USask engineers to study possible COVID-19 transmission through HVAC systems


Engineers at the University of Saskatchewan have received a grant to research the effects of smaller particles of the novel coronavirus and possible transmission through HVAC systems.

Carey Simonson, a professor of engineering at the university, is part of the team who were awarded the Natural Sciences and Engineering Research Council (NSERC) grant.

He said while the public is doing their part in preventing the spread of the virus by washing their hands and wearing masks, doing so only protects against the bigger particles of COVID-19.

“The individual virus is around 0.1 micrometer, so we think of a human hair [that’s] around 100 micrometers, this is a thousand times smaller,” Simonson said. “The smaller aerosols that we can’t see, they can travel certainly longer distances.”

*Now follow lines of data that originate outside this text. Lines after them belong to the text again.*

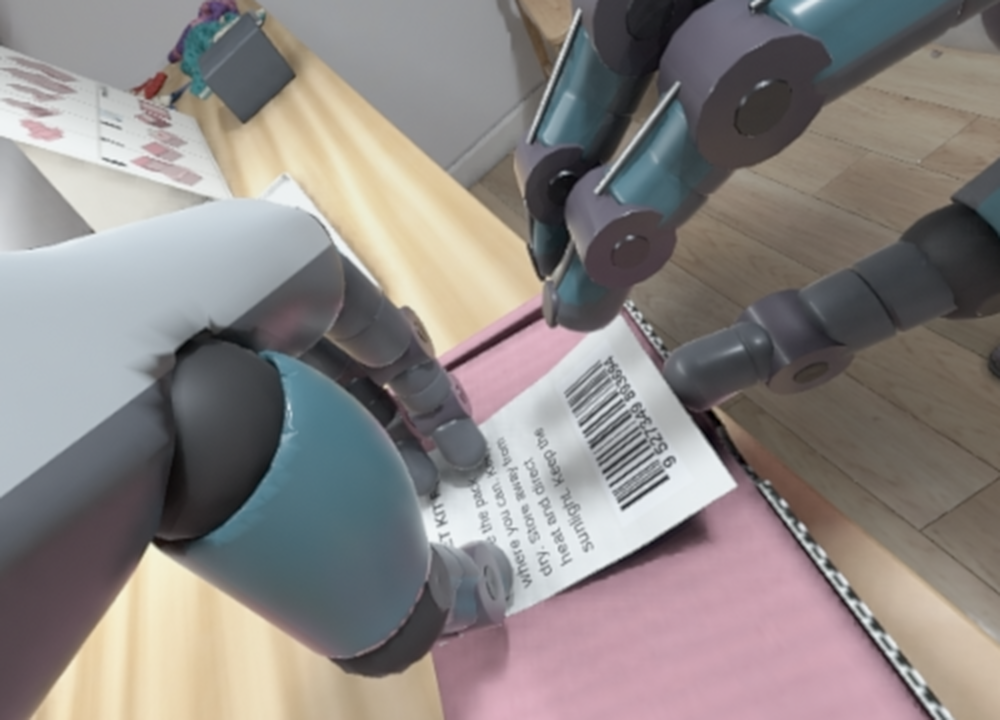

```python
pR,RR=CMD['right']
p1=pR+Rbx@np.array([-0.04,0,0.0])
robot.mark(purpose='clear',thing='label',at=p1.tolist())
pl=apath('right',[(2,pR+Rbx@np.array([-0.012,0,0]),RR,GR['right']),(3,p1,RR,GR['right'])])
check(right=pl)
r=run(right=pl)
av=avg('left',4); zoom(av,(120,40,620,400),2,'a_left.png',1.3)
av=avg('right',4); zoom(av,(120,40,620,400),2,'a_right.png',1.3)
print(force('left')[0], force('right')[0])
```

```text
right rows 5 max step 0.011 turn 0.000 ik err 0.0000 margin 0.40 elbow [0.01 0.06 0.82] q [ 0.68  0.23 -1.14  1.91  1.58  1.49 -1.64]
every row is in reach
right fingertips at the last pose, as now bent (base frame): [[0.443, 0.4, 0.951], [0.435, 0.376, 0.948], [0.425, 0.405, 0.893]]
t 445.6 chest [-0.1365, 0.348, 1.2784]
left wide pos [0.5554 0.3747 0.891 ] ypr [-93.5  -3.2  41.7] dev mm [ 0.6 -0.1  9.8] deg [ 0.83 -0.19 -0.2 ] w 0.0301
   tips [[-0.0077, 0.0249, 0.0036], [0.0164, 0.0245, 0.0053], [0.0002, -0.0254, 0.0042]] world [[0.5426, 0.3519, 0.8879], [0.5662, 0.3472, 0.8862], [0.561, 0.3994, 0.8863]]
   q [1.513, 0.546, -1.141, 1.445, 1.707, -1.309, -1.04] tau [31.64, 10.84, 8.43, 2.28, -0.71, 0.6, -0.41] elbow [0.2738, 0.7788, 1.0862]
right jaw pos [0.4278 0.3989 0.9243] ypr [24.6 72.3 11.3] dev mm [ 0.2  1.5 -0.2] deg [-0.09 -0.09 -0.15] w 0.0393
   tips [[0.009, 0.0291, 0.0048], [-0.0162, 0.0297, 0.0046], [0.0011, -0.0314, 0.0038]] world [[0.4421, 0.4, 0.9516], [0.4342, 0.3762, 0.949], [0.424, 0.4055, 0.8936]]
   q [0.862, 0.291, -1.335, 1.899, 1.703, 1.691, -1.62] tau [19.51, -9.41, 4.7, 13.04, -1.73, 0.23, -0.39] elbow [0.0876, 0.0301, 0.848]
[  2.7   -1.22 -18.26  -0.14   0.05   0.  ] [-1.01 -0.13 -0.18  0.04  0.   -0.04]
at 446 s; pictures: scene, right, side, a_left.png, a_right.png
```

Carey Simonson and his team at the University of Saskatchewan are looking at how airborne illnesses are transferred through heating and cooling systems in enclosed spaces. The research could prove crucial during the COVID-19 pandemic, as researchers around the world study HVAC systems to see how the virus is transferred. 7:19

He said COVID-19 particles could be suspended in the air for hours.

“It’s enough of a concern that our systems, our HVAC systems, should consider the possible transmission through the ventilation, heating and cooling systems,” Simonson said.

Fresh air possible antidote

He said the main aspect of their study is providing fresh air for spaces and the resulting effect on the smaller particles.

“If you increase the amount of fresh air you bring into the building, you can decrease the concentration of these aerosols and therefore reduce the risk,” Simonson said.

He said they’re looking specifically at ventilation and air-to-air energy exchangers, and whether they would bring in some of the contaminants that were sent out of the building back into it.

Simonson said it is a six-month project and there could be more research done with the apparent “new norm” of COVID-19.

“This is a big enough issue that the government is funding us to look at,” Simonson said.

“Where it would be applied is that we first want to be able to quantify what is the risk, how much do we bring in and then can we develop systems to overcome that risk.”